The same plural form of the name of
God appears even earlier in the original Hebrew text of the Bible. It appears
in the very first lines (Genesis
1:1), along with the verb created (bara), which is in
the singular. Thus, the beginning
lines of Old Testament Scripture start out by revealing the singular essence of the Persons
(plural) of the Holy Trinity. Archpriest Seraphim Slobodskoy explains that
these very first lines of the Bible say, as it were, “In the beginning, Gods
(the three Persons of the Holy Trinity), created Heaven and earth.”

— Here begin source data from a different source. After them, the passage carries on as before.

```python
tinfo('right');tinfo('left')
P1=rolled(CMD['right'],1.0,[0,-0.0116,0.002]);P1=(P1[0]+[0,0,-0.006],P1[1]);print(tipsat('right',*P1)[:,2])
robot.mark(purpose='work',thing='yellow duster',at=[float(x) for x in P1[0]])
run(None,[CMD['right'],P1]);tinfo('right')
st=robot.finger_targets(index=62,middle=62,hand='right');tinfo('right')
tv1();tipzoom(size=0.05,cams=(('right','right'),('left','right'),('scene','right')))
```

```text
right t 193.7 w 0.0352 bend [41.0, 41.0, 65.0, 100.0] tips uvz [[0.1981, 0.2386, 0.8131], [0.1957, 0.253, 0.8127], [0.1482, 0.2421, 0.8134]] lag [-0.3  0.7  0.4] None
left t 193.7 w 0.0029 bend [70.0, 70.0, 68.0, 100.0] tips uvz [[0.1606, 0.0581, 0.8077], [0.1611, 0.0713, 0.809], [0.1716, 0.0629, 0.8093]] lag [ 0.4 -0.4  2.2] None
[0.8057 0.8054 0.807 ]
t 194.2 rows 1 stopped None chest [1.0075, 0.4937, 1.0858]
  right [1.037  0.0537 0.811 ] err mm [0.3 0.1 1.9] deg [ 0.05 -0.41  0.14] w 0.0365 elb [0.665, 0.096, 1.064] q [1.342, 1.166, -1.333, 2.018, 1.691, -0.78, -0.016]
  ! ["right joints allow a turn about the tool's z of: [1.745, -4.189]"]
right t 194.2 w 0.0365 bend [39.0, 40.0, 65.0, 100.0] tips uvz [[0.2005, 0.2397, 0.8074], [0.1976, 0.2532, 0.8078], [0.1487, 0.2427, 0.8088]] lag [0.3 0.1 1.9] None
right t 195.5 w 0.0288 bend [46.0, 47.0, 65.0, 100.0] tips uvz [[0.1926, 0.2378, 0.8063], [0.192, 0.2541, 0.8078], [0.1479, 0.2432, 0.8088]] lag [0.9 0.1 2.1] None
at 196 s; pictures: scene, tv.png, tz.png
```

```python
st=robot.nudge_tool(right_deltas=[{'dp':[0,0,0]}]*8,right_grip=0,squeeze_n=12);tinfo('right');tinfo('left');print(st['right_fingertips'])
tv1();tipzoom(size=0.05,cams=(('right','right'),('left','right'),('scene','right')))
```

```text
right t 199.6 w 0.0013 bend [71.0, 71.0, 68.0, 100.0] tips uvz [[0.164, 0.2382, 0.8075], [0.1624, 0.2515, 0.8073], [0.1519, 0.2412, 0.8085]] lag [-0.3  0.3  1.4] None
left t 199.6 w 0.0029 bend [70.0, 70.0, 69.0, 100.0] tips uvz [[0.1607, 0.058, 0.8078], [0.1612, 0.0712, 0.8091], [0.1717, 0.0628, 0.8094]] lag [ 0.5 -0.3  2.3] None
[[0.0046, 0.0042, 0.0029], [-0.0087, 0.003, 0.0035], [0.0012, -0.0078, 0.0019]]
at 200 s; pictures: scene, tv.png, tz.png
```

Another of the Old Testament
passages that expresses the Tri-Unity of
God (there are twelve such passages) is that of Isaiah 6:3. The Seraphim
who stand around the throne of God offer doxology in triple form, saying, “Holy, holy, holy is the Lord of hosts.” The
Fathers see this passage as an indirect reference to the Holy Trinity, to God's
Tri-Personal Being.
Protopresbyter Michael Pomazansky
lists other indications of the Trinity
of Persons of God. This truth, Fr. Michael notes, is expressed in the Old
Testament in a veiled way, only half-revealed, beginning, it bears repeating,
in the very first lines of the Bible, in Genesis 1:1. As another writer adds,
God did not yet reveal Himself as a Triune
God lest the Hebrews apostatize to the polytheism of their neighbors and
worship false “gods,” that is, demons, for “the gods of the heathens are
demons” (Ps 95:5 [Russian Bible], Ps 96:5 [English ]). As Fr. Michael concludes,
the Old Testament testimonies of the Holy Trinity are revealed and explained in
the light of the Christian faith.
In the New Testament, the plurality
of the Tri-Hypostatic God is more explicitly revealed to be the Father, Son and
Holy Spirit, One in Essence, Ever-Existing, Undivided and Indivisible. As
Archpriest Vladimir Glindsky explains:
The mystery of the Tri-Unity was shown in part in the Old Testament, and
clearly proclaimed in the Gospel. The Lord Jesus Christ commanded belief in the
Holy Trinity and defined Its Persons. His Holy Apostles taught the Christians
the worship of the indivisible Triune God. After the Apostles, the
consciousness of the Church always piously protected the faith in the Holy
Trinity. In the fourth century, the Ecumenical Councils, defending the Apostolic faith from heresies, promulgated dogmas concerning
the individual attributes of the Persons of the Trinity, thus creating the
Creed. Therefore, the Orthodox Christian believes, serves, worships [the Holy
Trinity and protects] with all his might his faith in the Trinitarian Truth
[“Fundamentals of the Orthodox Christian Faith,” Orthodox Life, vol. 51, no. 1, 2001, pp. 30-31].